The legacy of Martin Luther King Jr. and the civil rights movement is well documented in prose, but for sheer emotional power, nothing can compare to the pictures from this era. It's a challenge for a writer's words to match the force of Bob Adelman's photographs in this book, but novelist and essayist Charles Johnson rises to the task in his treatment of King's life and death, as well as the heroic struggle of African Americans in the United States. Johnson, the author of Middle Passage (which won the 1990 National Book Award), offers an exceptional counterpoint to the stirring images with the depth and weight of his essays and captions. "How soon we forget that King was not only a civil rights activist," Johnson writes, "but also this country's preeminent moral philosopher, a spiritual aspirant, a father and a husband, and that these diverse roles--these multiple dimensions of his too brief life--were the foundations for his singular 'dream' that inspired millions worldwide."

Adelman intimately captures King's background, from his comfortable middle-class upbringing in Atlanta to the dashing figure he cuts with his wife, Coretta, to his steady ascendance as a forceful preacher thrust into prominence during the Montgomery bus boycott of 1955-56. We cringe at the sight of King being photographed as a criminal and at the horrific treatment many blacks endured by racist Southern police.

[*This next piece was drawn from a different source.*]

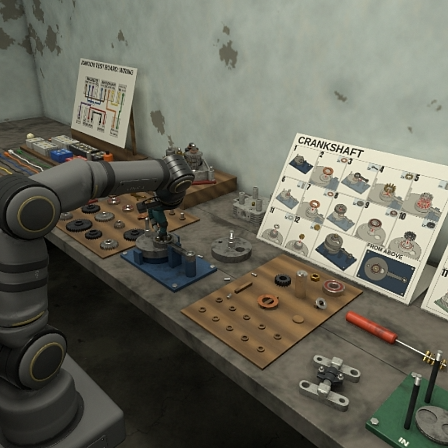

The triumph of King's "I Have a Dream" speech, which he gave at the 1963 March on Washington, is beautifully detailed, along with his acceptance of the 1964 Nobel Peace Prize. We also see a weary King, weighed down by assassination attempts, harassment, inner-city riots, and the Vietnam War. Toward the end, King displays an eerie sense of calm in the photos taken just days before his death--particularly in an April 3 photo taken at the Mason Hall in Memphis the night before his murder, where he declared that he'd "been to the mountaintop." King's legacy is lovingly chronicled in this impressive book. --Eugene Holley Jr.